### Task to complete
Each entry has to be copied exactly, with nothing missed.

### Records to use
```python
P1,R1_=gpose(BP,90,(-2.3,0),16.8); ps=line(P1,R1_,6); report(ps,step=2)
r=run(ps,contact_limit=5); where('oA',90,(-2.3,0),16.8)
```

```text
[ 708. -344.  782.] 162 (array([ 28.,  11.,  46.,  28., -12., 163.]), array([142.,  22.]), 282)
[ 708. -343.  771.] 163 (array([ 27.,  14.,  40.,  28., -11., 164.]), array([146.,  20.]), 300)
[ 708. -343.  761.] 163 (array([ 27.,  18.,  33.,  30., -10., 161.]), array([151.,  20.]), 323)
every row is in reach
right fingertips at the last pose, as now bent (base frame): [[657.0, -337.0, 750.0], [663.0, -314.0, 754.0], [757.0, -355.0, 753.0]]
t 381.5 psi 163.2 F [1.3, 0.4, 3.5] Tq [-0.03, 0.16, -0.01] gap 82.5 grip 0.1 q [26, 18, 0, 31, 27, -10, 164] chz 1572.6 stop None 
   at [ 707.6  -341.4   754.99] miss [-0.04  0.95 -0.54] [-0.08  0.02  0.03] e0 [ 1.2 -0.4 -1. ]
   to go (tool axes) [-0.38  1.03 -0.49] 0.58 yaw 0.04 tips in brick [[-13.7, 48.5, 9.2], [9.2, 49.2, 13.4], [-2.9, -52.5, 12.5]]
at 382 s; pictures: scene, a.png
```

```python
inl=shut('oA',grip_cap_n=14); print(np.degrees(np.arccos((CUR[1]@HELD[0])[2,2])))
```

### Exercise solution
```python
P1,R1_=gpose(BP,90,(-2.3,0),16.8); ps=line(P1,R1_,6); report(ps,step=2)
r=run(ps,contact_limit=5); where('oA',90,(-2.3,0),16.8)
```

```text
[ 708. -344.  782.] 162 (array([ 28.,  11.,  46.,  28., -12., 163.]), array([142.,  22.]), 282)
[ 708. -343.  771.] 163 (array([ 27.,  14.,  40.,  28., -11., 164.]), array([146.,  20.]), 300)
[ 708. -343.  761.] 163 (array([ 27.,  18.,  33.,  30., -10., 161.]), array([151.,  20.]), 323)
every row is in reach
right fingertips at the last pose, as now bent (base frame): [[657.0, -337.0, 750.0], [663.0, -314.0, 754.0], [757.0, -355.0, 753.0]]
t 381.5 psi 163.2 F [1.3, 0.4, 3.5] Tq [-0.03, 0.16, -0.01] gap 82.5 grip 0.1 q [26, 18, 0, 31, 27, -10, 164] chz 1572.6 stop None 
   at [ 707.6  -341.4   754.99] miss [-0.04  0.95 -0.54] [-0.08  0.02  0.03] e0 [ 1.2 -0.4 -1. ]
   to go (tool axes) [-0.38  1.03 -0.49] 0.58 yaw 0.04 tips in brick [[-13.7, 48.5, 9.2], [9.2, 49.2, 13.4], [-2.9, -52.5, 12.5]]
at 382 s; pictures: scene, a.png
```

```python
inl=shut('oA',grip_cap_n=14); print(np.degrees(np.arccos((CUR[1]@HELD[0])[2,2])))
```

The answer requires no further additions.